Less than a mile later we turned onto the second dirt stretch and every one of the new cling-ons vanished like beggar weeds under a lint brush. This section began with a 12% 1K hill and two fiendishly spaced sand traps side to side. At the very top was a fat guy waving a $100 bill. The first person to grasp it got to keep it. We all wanted it badly - Masters men had no finish money - just a poster and "a really cool trophy!" Dr. Pain and I had managed to hit the hill in the front 6 which included two very pushy women locked into their own prime pursuit. We had climbed this hill 3 times the day before and knew every square inch. Unfortunately, at the first sand trap 3 people stopped dead in front of us so everybody was forced to run then remount 50' up the road. I got through first but was caught and passed by 3 strong 40+ dudes. I didn't give up because they were weakening as they approach the second and more insidious sand trap. To my joy they went left and fell over hard in a cluster-clump of cursing and rooster tails while I veered right and just pedaled away giggling in a state somewhere between euphoria and asphyxiation. One hundred feet later I snatched the fat man's Franklin, stuffed it into a sticky Gu pocket, rolled down the other side of two more steep dirt hills and had to sprint up to a few angry guys bent on spitting my grinning ass out the back.
Soon we hit pavement again and were back to the same original rotation minus a few people, including - to my dismay - Dr. Pain. Twelve miles and two major leg cramps later we hit the last and toughest dirt section of the race, six miles of hors-catagory steep and unrelenting hills. The first hill knocked everybody down - pro and not so pro alike and forced them to run shoulder to shoulder up a pile of marbles at 45 degrees in shoes that might as well been sheets of ice for all the traction they offered.

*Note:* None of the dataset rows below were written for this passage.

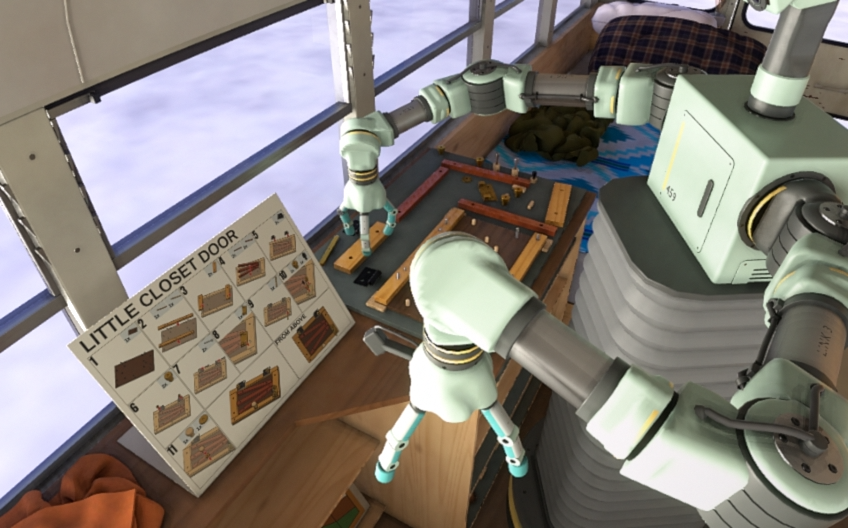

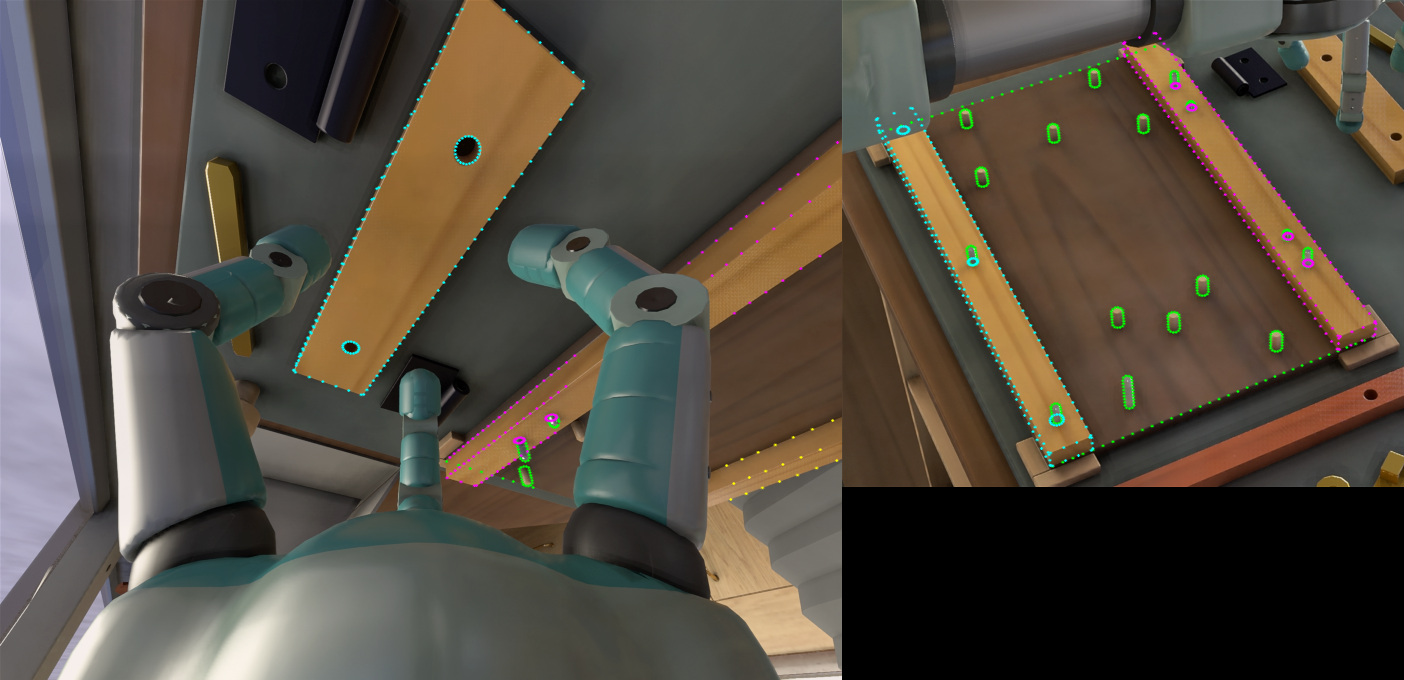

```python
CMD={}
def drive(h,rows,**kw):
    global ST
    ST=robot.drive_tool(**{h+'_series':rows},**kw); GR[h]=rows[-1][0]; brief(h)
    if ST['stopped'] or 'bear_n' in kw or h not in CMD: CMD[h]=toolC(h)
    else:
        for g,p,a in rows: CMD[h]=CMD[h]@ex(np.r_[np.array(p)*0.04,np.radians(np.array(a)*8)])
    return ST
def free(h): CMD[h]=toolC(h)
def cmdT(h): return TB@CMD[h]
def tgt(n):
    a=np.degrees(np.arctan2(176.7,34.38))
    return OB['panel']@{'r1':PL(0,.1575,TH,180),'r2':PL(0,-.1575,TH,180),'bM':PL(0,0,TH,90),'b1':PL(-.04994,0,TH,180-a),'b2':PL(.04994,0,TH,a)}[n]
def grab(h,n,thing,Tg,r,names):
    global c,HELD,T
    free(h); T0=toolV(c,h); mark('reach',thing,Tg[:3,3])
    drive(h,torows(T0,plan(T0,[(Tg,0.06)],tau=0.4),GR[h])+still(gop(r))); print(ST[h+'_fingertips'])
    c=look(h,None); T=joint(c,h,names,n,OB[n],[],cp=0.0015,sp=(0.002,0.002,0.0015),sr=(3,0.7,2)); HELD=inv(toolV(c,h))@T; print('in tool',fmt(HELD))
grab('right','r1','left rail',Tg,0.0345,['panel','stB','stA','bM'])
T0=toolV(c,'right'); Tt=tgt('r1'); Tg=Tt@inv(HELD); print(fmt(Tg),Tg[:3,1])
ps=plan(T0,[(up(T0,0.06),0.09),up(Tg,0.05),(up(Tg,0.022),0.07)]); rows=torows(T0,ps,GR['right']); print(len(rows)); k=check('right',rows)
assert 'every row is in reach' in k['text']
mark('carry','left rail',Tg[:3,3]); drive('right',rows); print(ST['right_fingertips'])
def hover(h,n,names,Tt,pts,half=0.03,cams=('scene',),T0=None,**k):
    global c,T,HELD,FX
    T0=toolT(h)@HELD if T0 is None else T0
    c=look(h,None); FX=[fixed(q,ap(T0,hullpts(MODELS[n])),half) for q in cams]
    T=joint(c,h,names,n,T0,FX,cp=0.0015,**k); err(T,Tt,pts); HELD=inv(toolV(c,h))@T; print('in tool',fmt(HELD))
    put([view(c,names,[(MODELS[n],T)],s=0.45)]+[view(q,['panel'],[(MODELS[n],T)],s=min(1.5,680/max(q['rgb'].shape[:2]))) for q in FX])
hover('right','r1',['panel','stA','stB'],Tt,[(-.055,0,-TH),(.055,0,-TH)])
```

The equally steep, scary descents were riddled with potholes, creek crossings, and high speed marble-scattered corners that mocked any thoughts of making up time to the escape group that had finally dropped the old guy and forced him into a 20 mile solo time trial to the finish and first place.

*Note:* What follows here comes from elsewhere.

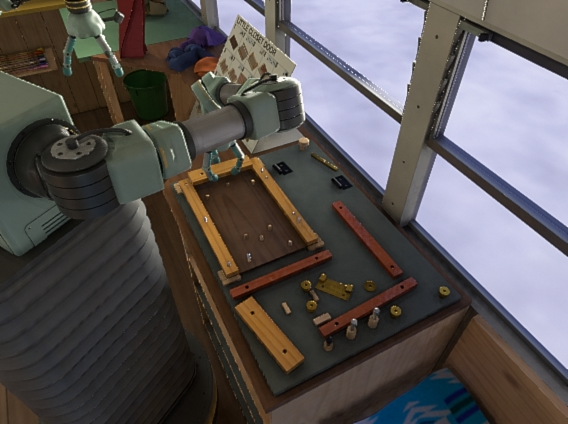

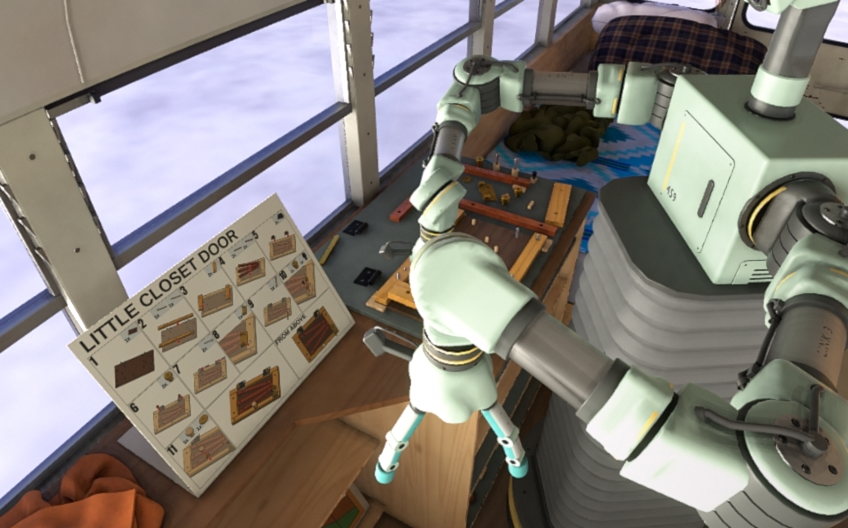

At this point Dr. Pain flatted his "no-flat" fancy-pants tubular just as he was bridging up to us in the dirt. Dang it! Adding insult to injury his tire change took 15 minutes due to his superior "ain't never coming off" gluing skills and cigar-sized micro- pump. Even after all this he came in a respectable fourth also after a 20 mile solo time trial to the finish. If not for that flat we would have put two Cycle-Logic jerseys on the podium. After the race he kept mumbling something about clinchers and wheels in the van NEXT YEAR!
The finish, like the food was anti-climatic. Racers dribbled across the line to a smattering of applause under an arch of Live Oak, Spanish Moss and purple Tulip trees. The hills, the dirt, the dirt hills and 100+ miles just wiped everybody out but most were happily chatting about how much fun they had. A few minutes later Dr. Pain rolled in exhausted but grinning about how cool and epic the whole thing was.
Jayson reported that the Pro, 1,2,3 field shattered like ours on the first dirt section but that he and a few others kept working and he managed to finish just one out of the money. He was mumbling something about being happy he turns 40 next year. Hmm. The mental race for next year has already begun.
The awards ceremony was on the lawn back at the St. Francis on the Lake Quality Inn hotel. All the free beer and jambalaya you can eat, which we did. Two hours later, for some reason, we were starving again and went back downtown looking for anything but Sonny's Pizza. Everything was closed except for a limited Sunday menu at.......yep........Sonny's Pizza!
For our Last Supper our choices were either Vegetarian Pizza or Italian Vegetarian Burritos which consisted of pizza dough formed into pita pockets with green peppers,onions and olives - each made with a brick of chewy cheese that could double for a hotel door wedge. This may also explain the parking lot spooge.